Articolo di Emilio Aurilia

Se i Beatles possono essere individuati in “Yesterday”, i Rolling Stones in “Satisfaction” e i Beach Boys in “Good Vibrations”, Mike Oldfield lo può essere in “Tubular Bells”, il suo album più conosciuto riproposto da lui stesso negli anni in diversi arrangiamenti.

Nato nel 1953 in una famiglia di musicisti (la sorella Sally è una nota cantante con cui giovanissimo ha realizzato un disco), ha suonato nei Whole World di Kevin Ayers fino al loro scioglimento (1971), due anni prima d’incidere l’album che l’avrebbe consegnato alla storia.

Al tempo codesta lunga suite venne in qualche modo considerata rivoluzionaria specie nel mantra finale in cui si avvicendavano molti strumenti musicali (tutti suonati da lui) a eseguire il motivo principale dell’opera.

Siamo nel periodo in cui il progressive rock domina la scena non solo italiana ma mondiale, grazie ai pregevoli prodotti di King Crimson, Genesis, Yes, Emerson, Lake and Palmer, Gentle Giant e altro a proporre piacevolmente un variegato caleidoscopio di musica ed emozioni.

Son molti gli album da Oldfield realizzati e non tutti di ottimo livello, non certo perché suonati male quando, anzi, la professionalità e la correttezza strumentale del nostro si sono mostrate come le caratteristiche più che evidenti, quanto per il sound pericolosamente stagnante nei suoi stilemi da concedere davvero poco all’originalità.

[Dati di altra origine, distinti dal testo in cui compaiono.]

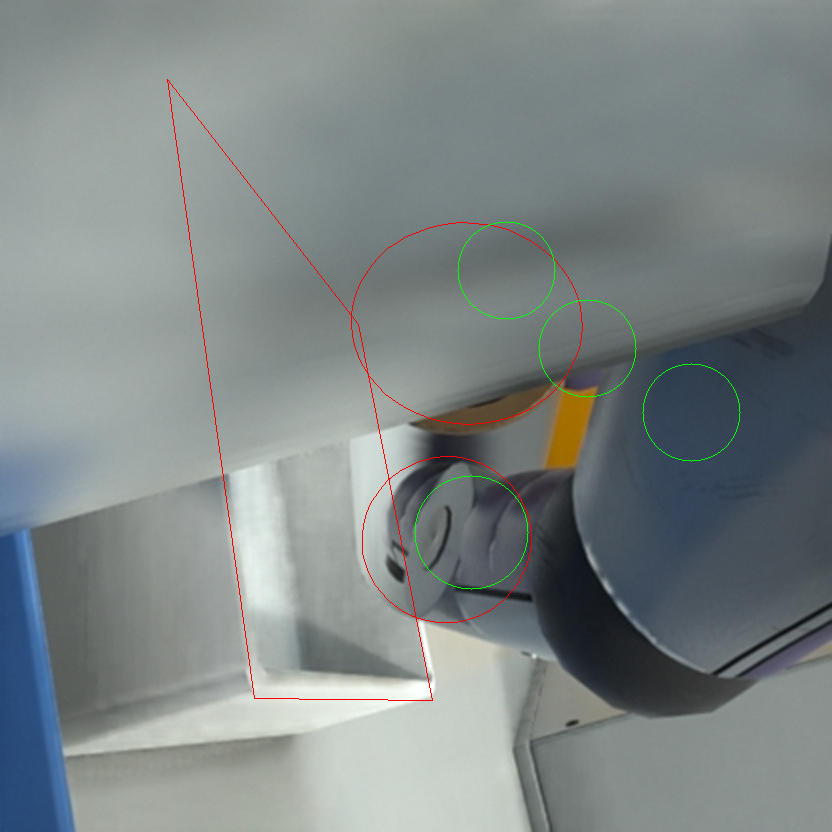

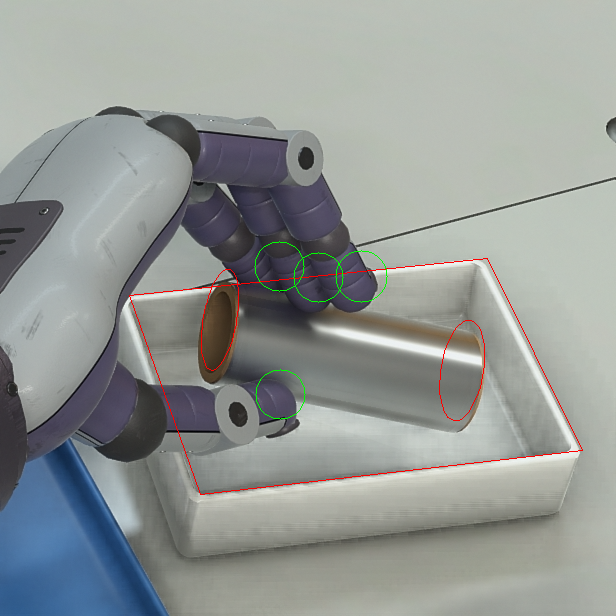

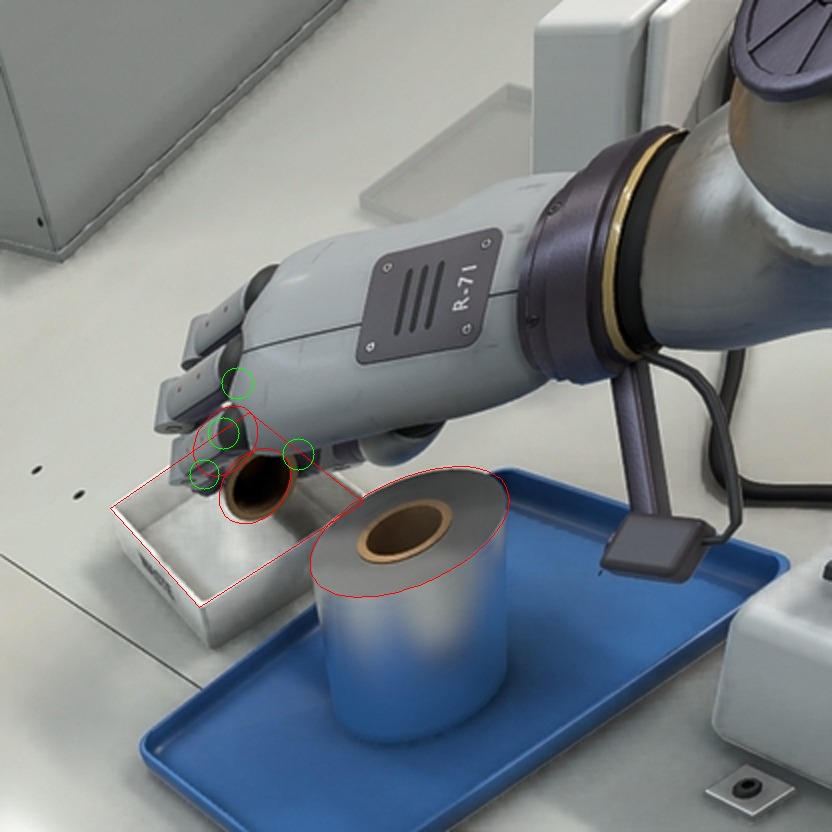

Nell’estate 1983, con l’album “Crises”, che ospita fra l’altro il cantante degli Yes Jon Anderson, ha tentato un approccio ad un pubblico più vasto grazie al singolo folk rock “Moonlight Shadow” per la gradevole voce di Maggie Reilly, cercando di bissarlo nell’anno successivo con “To France” ballata ariosa ancora per la voce della Reilly, dall’album “Discovery”.

Poi molti altri dischi sono seguiti, ben suonati, ma come si argomentava sopra, molto manieristi da far sfumare l’interesse per la sua produzione.